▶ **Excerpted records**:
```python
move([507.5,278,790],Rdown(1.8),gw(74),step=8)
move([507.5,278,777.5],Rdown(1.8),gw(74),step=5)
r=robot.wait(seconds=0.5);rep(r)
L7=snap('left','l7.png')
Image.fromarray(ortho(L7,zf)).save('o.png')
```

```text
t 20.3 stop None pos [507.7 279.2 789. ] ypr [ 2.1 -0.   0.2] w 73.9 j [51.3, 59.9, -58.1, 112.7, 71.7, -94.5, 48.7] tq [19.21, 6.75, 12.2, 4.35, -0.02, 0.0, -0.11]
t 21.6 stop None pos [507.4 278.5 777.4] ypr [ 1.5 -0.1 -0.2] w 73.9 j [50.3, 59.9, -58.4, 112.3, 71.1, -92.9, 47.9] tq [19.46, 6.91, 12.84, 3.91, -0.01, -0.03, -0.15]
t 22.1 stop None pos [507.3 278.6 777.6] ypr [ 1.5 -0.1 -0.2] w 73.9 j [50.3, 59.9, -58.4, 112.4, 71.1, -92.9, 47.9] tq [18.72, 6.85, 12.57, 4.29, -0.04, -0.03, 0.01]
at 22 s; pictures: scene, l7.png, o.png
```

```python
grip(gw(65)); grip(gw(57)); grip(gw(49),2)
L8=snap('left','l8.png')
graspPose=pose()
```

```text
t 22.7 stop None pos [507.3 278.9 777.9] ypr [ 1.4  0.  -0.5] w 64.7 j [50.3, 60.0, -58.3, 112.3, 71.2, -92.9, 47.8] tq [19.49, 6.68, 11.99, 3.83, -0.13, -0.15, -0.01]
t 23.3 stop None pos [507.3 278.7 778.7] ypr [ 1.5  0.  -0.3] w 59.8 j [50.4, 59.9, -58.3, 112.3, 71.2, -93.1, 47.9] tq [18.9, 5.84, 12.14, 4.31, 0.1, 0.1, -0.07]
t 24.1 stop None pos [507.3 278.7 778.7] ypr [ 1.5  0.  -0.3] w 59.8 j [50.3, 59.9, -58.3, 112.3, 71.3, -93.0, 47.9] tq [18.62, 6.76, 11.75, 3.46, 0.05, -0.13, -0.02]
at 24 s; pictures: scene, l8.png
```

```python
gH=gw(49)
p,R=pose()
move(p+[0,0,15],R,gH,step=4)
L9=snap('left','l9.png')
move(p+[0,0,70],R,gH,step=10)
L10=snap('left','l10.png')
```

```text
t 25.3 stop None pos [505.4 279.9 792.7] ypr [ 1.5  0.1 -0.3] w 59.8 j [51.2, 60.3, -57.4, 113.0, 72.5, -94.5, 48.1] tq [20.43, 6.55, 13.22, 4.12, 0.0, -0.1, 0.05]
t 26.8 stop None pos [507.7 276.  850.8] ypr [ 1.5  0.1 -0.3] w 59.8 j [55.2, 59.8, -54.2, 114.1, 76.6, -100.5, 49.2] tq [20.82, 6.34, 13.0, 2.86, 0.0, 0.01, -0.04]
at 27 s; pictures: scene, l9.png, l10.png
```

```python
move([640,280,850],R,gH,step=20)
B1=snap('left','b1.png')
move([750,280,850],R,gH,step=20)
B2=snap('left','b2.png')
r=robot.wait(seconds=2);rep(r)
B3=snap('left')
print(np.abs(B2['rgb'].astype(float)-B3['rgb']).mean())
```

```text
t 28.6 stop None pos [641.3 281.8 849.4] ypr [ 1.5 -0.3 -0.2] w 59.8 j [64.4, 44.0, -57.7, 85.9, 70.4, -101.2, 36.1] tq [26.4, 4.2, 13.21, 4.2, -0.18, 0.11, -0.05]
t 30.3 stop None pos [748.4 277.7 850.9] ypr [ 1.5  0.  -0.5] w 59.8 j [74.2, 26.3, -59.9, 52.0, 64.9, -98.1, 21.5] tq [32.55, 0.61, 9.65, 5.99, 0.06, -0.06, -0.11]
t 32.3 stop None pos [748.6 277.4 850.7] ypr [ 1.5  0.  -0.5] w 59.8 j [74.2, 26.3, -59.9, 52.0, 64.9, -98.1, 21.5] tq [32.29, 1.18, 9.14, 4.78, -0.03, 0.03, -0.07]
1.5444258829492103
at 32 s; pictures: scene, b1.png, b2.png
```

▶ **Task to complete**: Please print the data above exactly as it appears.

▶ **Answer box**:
```python
move([507.5,278,790],Rdown(1.8),gw(74),step=8)
move([507.5,278,777.5],Rdown(1.8),gw(74),step=5)
r=robot.wait(seconds=0.5);rep(r)
L7=snap('left','l7.png')
Image.fromarray(ortho(L7,zf)).save('o.png')
```

```text
t 20.3 stop None pos [507.7 279.2 789. ] ypr [ 2.1 -0.   0.2] w 73.9 j [51.3, 59.9, -58.1, 112.7, 71.7, -94.5, 48.7] tq [19.21, 6.75, 12.2, 4.35, -0.02, 0.0, -0.11]
t 21.6 stop None pos [507.4 278.5 777.4] ypr [ 1.5 -0.1 -0.2] w 73.9 j [50.3, 59.9, -58.4, 112.3, 71.1, -92.9, 47.9] tq [19.46, 6.91, 12.84, 3.91, -0.01, -0.03, -0.15]
t 22.1 stop None pos [507.3 278.6 777.6] ypr [ 1.5 -0.1 -0.2] w 73.9 j [50.3, 59.9, -58.4, 112.4, 71.1, -92.9, 47.9] tq [18.72, 6.85, 12.57, 4.29, -0.04, -0.03, 0.01]
at 22 s; pictures: scene, l7.png, o.png
```

```python
grip(gw(65)); grip(gw(57)); grip(gw(49),2)
L8=snap('left','l8.png')
graspPose=pose()
```

```text
t 22.7 stop None pos [507.3 278.9 777.9] ypr [ 1.4  0.  -0.5] w 64.7 j [50.3, 60.0, -58.3, 112.3, 71.2, -92.9, 47.8] tq [19.49, 6.68, 11.99, 3.83, -0.13, -0.15, -0.01]
t 23.3 stop None pos [507.3 278.7 778.7] ypr [ 1.5  0.  -0.3] w 59.8 j [50.4, 59.9, -58.3, 112.3, 71.2, -93.1, 47.9] tq [18.9, 5.84, 12.14, 4.31, 0.1, 0.1, -0.07]
t 24.1 stop None pos [507.3 278.7 778.7] ypr [ 1.5  0.  -0.3] w 59.8 j [50.3, 59.9, -58.3, 112.3, 71.3, -93.0, 47.9] tq [18.62, 6.76, 11.75, 3.46, 0.05, -0.13, -0.02]
at 24 s; pictures: scene, l8.png
```

```python
gH=gw(49)
p,R=pose()
move(p+[0,0,15],R,gH,step=4)
L9=snap('left','l9.png')
move(p+[0,0,70],R,gH,step=10)
L10=snap('left','l10.png')
```

```text
t 25.3 stop None pos [505.4 279.9 792.7] ypr [ 1.5  0.1 -0.3] w 59.8 j [51.2, 60.3, -57.4, 113.0, 72.5, -94.5, 48.1] tq [20.43, 6.55, 13.22, 4.12, 0.0, -0.1, 0.05]
t 26.8 stop None pos [507.7 276.  850.8] ypr [ 1.5  0.1 -0.3] w 59.8 j [55.2, 59.8, -54.2, 114.1, 76.6, -100.5, 49.2] tq [20.82, 6.34, 13.0, 2.86, 0.0, 0.01, -0.04]
at 27 s; pictures: scene, l9.png, l10.png
```

```python
move([640,280,850],R,gH,step=20)
B1=snap('left','b1.png')
move([750,280,850],R,gH,step=20)
B2=snap('left','b2.png')
r=robot.wait(seconds=2);rep(r)
B3=snap('left')
print(np.abs(B2['rgb'].astype(float)-B3['rgb']).mean())
```

```text
t 28.6 stop None pos [641.3 281.8 849.4] ypr [ 1.5 -0.3 -0.2] w 59.8 j [64.4, 44.0, -57.7, 85.9, 70.4, -101.2, 36.1] tq [26.4, 4.2, 13.21, 4.2, -0.18, 0.11, -0.05]
t 30.3 stop None pos [748.4 277.7 850.9] ypr [ 1.5  0.  -0.5] w 59.8 j [74.2, 26.3, -59.9, 52.0, 64.9, -98.1, 21.5] tq [32.55, 0.61, 9.65, 5.99, 0.06, -0.06, -0.11]
t 32.3 stop None pos [748.6 277.4 850.7] ypr [ 1.5  0.  -0.5] w 59.8 j [74.2, 26.3, -59.9, 52.0, 64.9, -98.1, 21.5] tq [32.29, 1.18, 9.14, 4.78, -0.03, 0.03, -0.07]
1.5444258829492103
at 32 s; pictures: scene, b1.png, b2.png
```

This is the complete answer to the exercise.